Первая комсомольская ячейка в Елунино была создана вскоре после изгнания колчаковцев из Алтайской губернии. Позаписались в нее человек тридцать и парней, и девок. Даже Тимоха Косой вступил со всеми своими дружками-приятелями, такими же богатеями, как и сам.
Создавали ячейку, будто в какую-то забавную игру играли: шумели, хохотали, шутили, кто во что горазд, никто никого и ничего не слушал.

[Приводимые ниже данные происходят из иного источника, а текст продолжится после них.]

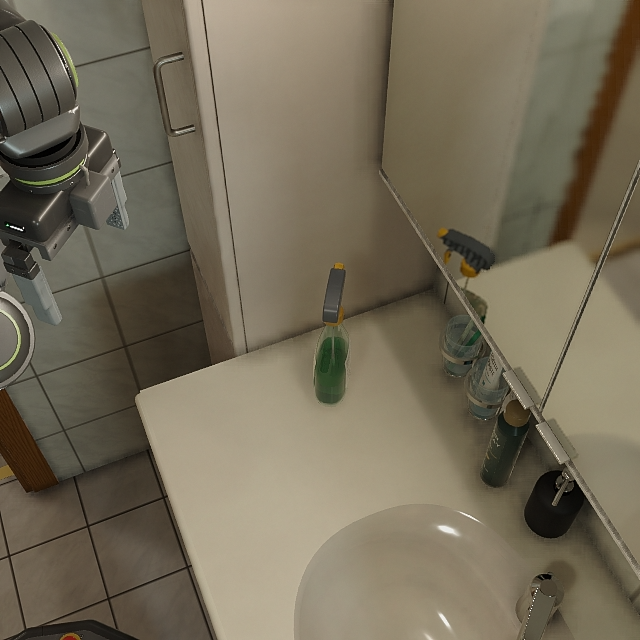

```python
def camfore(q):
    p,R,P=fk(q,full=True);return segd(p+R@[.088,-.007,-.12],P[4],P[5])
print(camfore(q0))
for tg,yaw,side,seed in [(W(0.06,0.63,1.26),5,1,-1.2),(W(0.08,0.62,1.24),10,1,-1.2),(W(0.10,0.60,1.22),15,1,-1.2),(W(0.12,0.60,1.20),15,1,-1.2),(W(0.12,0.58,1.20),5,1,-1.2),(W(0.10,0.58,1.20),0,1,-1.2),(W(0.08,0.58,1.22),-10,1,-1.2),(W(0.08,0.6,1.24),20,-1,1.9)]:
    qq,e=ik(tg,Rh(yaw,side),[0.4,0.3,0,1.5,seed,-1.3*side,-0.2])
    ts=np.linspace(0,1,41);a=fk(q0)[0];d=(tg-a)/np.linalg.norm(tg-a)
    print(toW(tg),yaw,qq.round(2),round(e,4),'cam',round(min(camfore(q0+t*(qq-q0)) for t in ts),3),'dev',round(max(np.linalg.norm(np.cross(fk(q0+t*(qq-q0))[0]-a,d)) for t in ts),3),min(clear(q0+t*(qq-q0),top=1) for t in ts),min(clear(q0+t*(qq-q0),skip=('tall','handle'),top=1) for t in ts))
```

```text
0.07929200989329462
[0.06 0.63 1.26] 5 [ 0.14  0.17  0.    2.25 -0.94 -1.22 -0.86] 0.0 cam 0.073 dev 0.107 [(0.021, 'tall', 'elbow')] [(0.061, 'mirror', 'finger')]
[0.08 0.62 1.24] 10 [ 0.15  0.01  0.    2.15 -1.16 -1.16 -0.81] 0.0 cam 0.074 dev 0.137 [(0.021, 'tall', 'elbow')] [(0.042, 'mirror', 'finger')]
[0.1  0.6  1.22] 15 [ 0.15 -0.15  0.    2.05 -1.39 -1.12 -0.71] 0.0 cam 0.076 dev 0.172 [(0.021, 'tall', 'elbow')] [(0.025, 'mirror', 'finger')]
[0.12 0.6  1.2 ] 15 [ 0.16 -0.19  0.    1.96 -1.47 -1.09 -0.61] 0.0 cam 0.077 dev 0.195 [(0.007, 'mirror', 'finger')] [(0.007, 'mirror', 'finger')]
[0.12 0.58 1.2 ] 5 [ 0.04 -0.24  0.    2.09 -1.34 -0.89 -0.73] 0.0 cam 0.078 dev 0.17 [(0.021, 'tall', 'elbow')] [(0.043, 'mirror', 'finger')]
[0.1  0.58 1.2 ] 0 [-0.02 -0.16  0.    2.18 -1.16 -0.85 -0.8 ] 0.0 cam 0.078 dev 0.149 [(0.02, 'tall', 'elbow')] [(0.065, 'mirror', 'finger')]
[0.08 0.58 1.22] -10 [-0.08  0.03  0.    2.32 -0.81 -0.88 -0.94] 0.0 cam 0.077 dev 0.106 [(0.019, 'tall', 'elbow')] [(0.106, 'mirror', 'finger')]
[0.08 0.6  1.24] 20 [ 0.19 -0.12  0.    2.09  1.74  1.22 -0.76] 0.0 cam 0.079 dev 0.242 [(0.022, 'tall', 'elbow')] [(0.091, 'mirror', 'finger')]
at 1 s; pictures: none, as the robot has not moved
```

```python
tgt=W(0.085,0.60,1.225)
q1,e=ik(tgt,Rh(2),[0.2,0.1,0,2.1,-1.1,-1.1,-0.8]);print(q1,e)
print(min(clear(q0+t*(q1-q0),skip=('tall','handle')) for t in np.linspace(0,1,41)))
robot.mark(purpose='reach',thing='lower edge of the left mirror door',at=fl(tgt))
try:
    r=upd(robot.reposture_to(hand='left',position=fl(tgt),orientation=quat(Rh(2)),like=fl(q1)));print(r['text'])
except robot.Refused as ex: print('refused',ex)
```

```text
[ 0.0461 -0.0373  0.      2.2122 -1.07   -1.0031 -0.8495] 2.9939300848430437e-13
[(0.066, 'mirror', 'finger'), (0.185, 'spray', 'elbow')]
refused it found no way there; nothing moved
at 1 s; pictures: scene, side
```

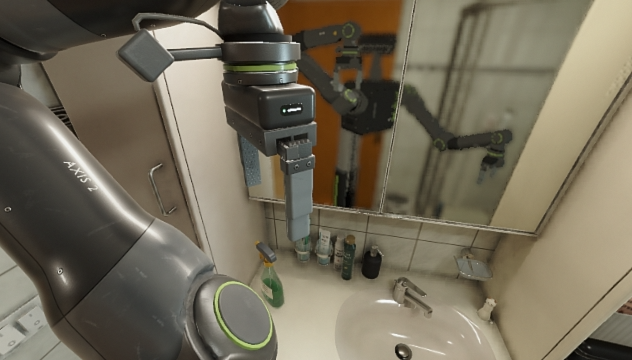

Притихли малость, когда стали выбирать председателя ячейки. Кто-то радостно выкрикнул: «Даешь Елбана! Парень что надо».
И сразу со всех сторон понеслось веселое: «Елбана, Елбана! Давай его! Самый что ни есть председатель!»
Елбан — Ефим Оглоблин, здоровенный верзила, сын хозяина единственной на селе лавки. Он, этот Елбан, первый заводила на селе. Ни одной потехи без него, ни одной драки. Кулаки у Елбана что твои кувалды, морда всегда бордовая от самогонки.
Несколько парней восстали против Елбана, да куда там: вся его компания загикала, засвистала, кто-то кому-то под шумок дал по шее. А первый Елбанов приятель Никита Урезков сказал: «Ежели не Ефим, то и ячейки никакой не будет».
На том и порешили.
Сельсовет отдал ячейке пустовавший дом отца Семена, что рядом с церковью, под клуб и избу-читальню. Елбан со своей компанией обрадовались несказанно: не надо будет теперь голову ломать, где проводить вечерки — свое место есть.
И пошло-поехало: что ни вечер — в клубе пьянки, пляски под гармошки, игры в фанты с поцелуями, драки, визг и хохот.
Месяца два хлестало это буйное веселье через край. А потом вдруг разом пошло на убыль. Оказалось, что у ячейки совсем иные дела, чем плясать да играть в фанты с поцелуями. Потребовались срочно добровольцы для борьбы со всевозможными бандами из недобитых колчаковцев, которые начали скапливаться по лесам и дальним заимкам; понадобились бойцы в продовольственные отряды для изъятия хлебных излишков у зажиточных мужиков.
Елбан первым сказал, сплюнув на грязный, затоптанный пол клуба:
— Это пущай большевички заботятся. А мне с имя никак не по пути.
С той поры клуб опустел, а ячейка, которая и без того лишь числилась на бумаге, совсем перестала существовать. Остались верными комсомолу несколько парней из бедняков да два-три батрака. Они было принялись помогать продотрядчикам, но однажды ночью трех из них кто-то избил по-страшному; двое кое-как оклемались, а третий вскоре помер.
Больше о комсомольской ячейке в Елунино разговоров не было. До весны. И вдруг по селу разнеслась весть: на сборке скликается митинг молодежи, приехал, мол, какой-то важный чин из уезда и будет говорить.
Это было как раз на той неделе, когда сгорела усадьба Захара Лыкова, а в памяти еще были свежи два страшных и загадочных убийства — секретаря партячейки и первого председателя сельсовета. Поэтому молодежь не очень-то охотно собиралась на митинг. Родители многим просто запретили идти на сборню. Говорили: ему-то, мол, что, энтому из уезда, покалякает себе на потеху и уберется восвояси. А мы тута расхлебывайся за него.
Леньке очень хотелось пойти на сборню. Он еще ни разу не бывал на митингах и совсем не знал, что это такое. Торопливо управившись со своими делами по хозяйству, он дважды выбегал на улицу, но никак не мог решиться уйти со двора. Постоит, постоит и вернется обратно. Заковряжиха посматривала на него подозрительно:
— Ты чего мечешься? Ежели на митинг задумал — гляди! Шкуру спущу. Еще энтого не хватало, чтобы по всяким бесовским сборищам шалался.
— Не-е,— уныло протянул Ленька, присаживаясь на рассохшуюся кадку.— Я так...— А сам подумал: «Пойду!»